When the sex market in Italy stopped due to the stringent Covid-19 lockdown measures, the business of human trafficking was also at a standstill, “these women are considered to be like merchandise. The traffickers don’t see the women and many times young girls as human beings at all. When we were in lockdown, everything was closed, they couldn’t work in the streets. The traffickers forgot about them, they left them without anything, they didn’t even give them money or food to survive,” says Mossino.

That’s when calls from women across Italy looking to find help to leave their traffickers began, “the problem was that these victims were left on the streets, some we couldn’t help directly because Asti was in a red zone, so we couldn’t leave the area or have the women travel to us,” explains Okokon. “We had to help these women not be fearful of the pimps.” 
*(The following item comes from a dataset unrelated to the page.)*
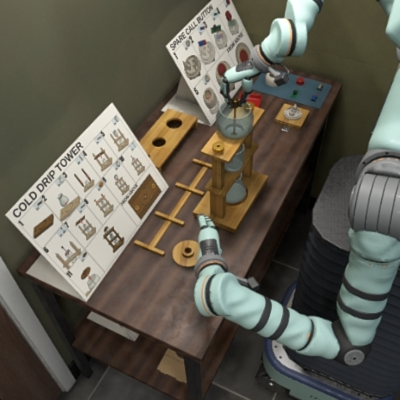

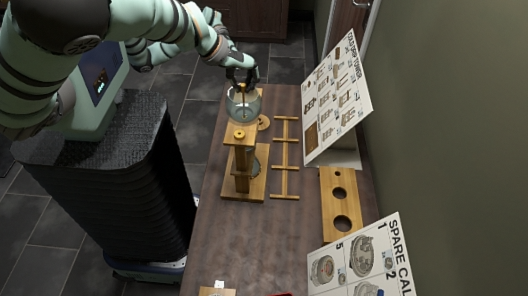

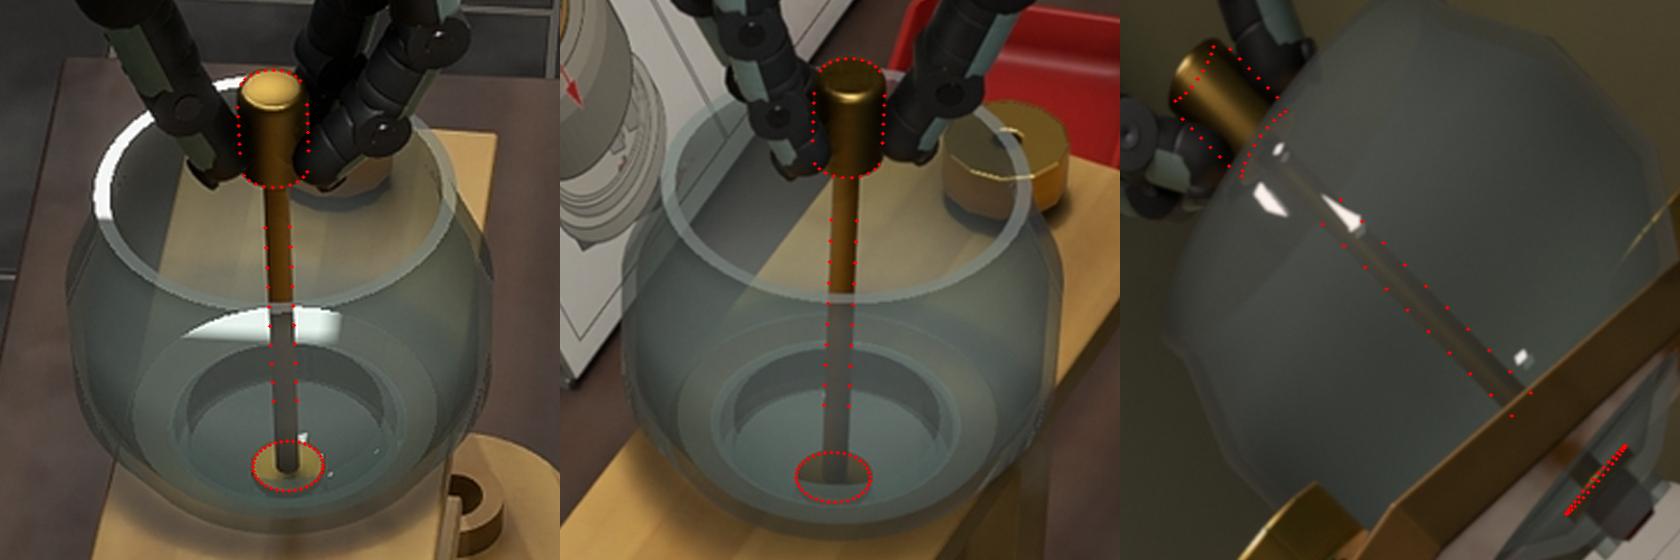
Yet, the fear of leaving runs deep. The manipulation traffickers can wield is tied to juju ritual, many of the trafficked women and girls are coerced to submit to making them easily manipulated by their traffickers to repay their expensive debts, often inflated to cover costs of travel. These spiritual beliefs are often connected to magic rituals involving pubic hair, and blood under the guise of an ancient “spell” that invokes fear. Through these rituals carried out by juju priests, traffickers exert a psychological form of control over the victims making them fearful for their lives. The victims are threatened and made to believe that if they don’t comply, or if they run away, it means a possible deadly repercussion for the woman and her family back home in Nigeria.  

A former victim turned sex trafficker named Patience explains the role these rituals play in coercing victims to comply to traffickers, “we bring them to juju priests, we do this before they leave. The deity instills a fear in them. The juju priest helps to make them fear,” says Patience. 

Nduka Nwanwene, Nigerian Anti-Trafficking Agency says “Human trafficking is the third most lucrative illegal business in the world after drugs and firearms. They invest so little and make so much money.”

Okokon explains that over the years, their organization has helped many women to teach them new skills, like artisanal craft work, and culinary skills, others have gone on to get degrees, “the first group of women we helped are now in Canada, London, some are even here in Asti. They studied, did courses, and even went back to school.” In recent years, however, the type of migration has changed, “now we have more young minors coming, who are so easy to take advantage of, and being that they are so young and not educated, it’s more work to help them. They often just think of money and not their future. It’s so important to help teach them to invest in themselves.”

“That’s where the commission of Turin, Genova, and Milano come in, to help identify these women. These women and minors aren’t refugees, they are trafficked victims, its something very different. Our mission is to do social integration to help these women get back on their feet. We also help them to sue their traffickers” says Okokon.

“What we can’t allow is for these women to be victims,” says Okokon. “We want to help these women to be able to have the capacity to work after they do these courses so that they are independent and not reliant on traffickers.”